|Democratic Mayoral Candidate|
But in fact that same FOP endorsed 19 Republicans out of 26 council candidates. That same FOP had a history of endorsing Republican candidates for mayor, including Greg Ballard in 2007. Police officers tend to stick together and are very politically active. When you count in their families and friends who are influenced by those police officers, they make up a significant voting group.
Make no mistake, Ballard's loss of the FOP's endorsement is significant, a message that those police officers do not have confidence in his leadership and especially not that of his despised public safety director Frank Straub. In about 48 hours, the Kennedy camp had turned the FOP endorsement into a nice commercial discussing public safety.
Over the weekend, Mayor Ballard was able to bask in the attention afforded 9/11 celebrations. But by Monday, the Mayor and his Republican allies were back inflicting wounds on themselves. This time the issue was popular early voting, in particular establishing satellite locations on the north and south sides of the city.
The Mayor had reversed positions, now opposing early voting at satellite locations. But Ballard was content on letting County GOP Chairman Kyle Walker and GOP appointee to the Election Board, Patrick Dietrick take the heat for the unpopular position. But Democratic Clerk Beth White was having none of that. She made it clear that it was the Mayor's choice, and the Mayor took the bait on the issue, announcing publicly his opposition to early voting.
|Indianapolis Mayor Greg Ballard|
Speaking of TV commercials, thus far the Ballard commercials appear unfocsed. They contain a dizzying array of images, occupying the screen for an average of less than one second. During the commercials, Ballard, in his own voice, throws out sound bites on a wide assortment of issues. The spots aren't horrible, but they are not very good either. The lack of a coherent campaign strategy is evident in the commercials.
Kennedy's commercials are much more polished and visually appealing. They employ a professional voice over artist as well as contain far few video cuts than the Ballard commercials. Usually just one issue is addressed. On the Kennedy's commercials a strategy is emerging: spend about five seconds taking a shot at Ballard on some issue and spend the rest of the time talking about how she would handle the issue differently.

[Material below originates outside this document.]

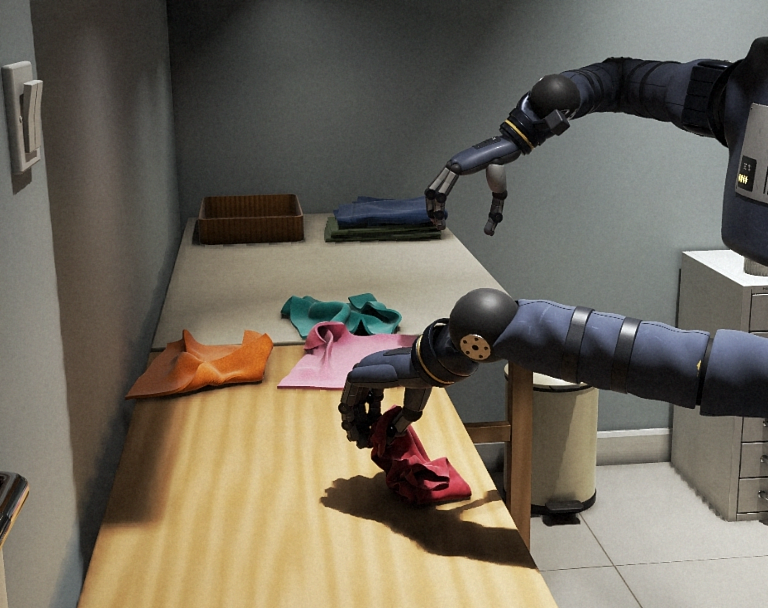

Although Republicans suggest the five second bites criticizing the Mayor constitute "negative" campaigning that is out of line, the fact is the election will be almost completely a referendum on the incumbent. As a challenger, Kennedy has to tell voters why they shouldn't re-elect Ballard. The fact that the Kennedy hasn't even scratched the surface on the negative stuff available to go after Ballard on suggests to me the Kennedy camp is fully confident of where they are in the polls.
What political junkies should look for is not when Kennedy goes "negative" (again she has to tell voters why they shouldn't re-elect the Mayor), but when Ballard starts attacking Kennedy. That is a sign the Ballard campaign is concerned its lead is slipping away.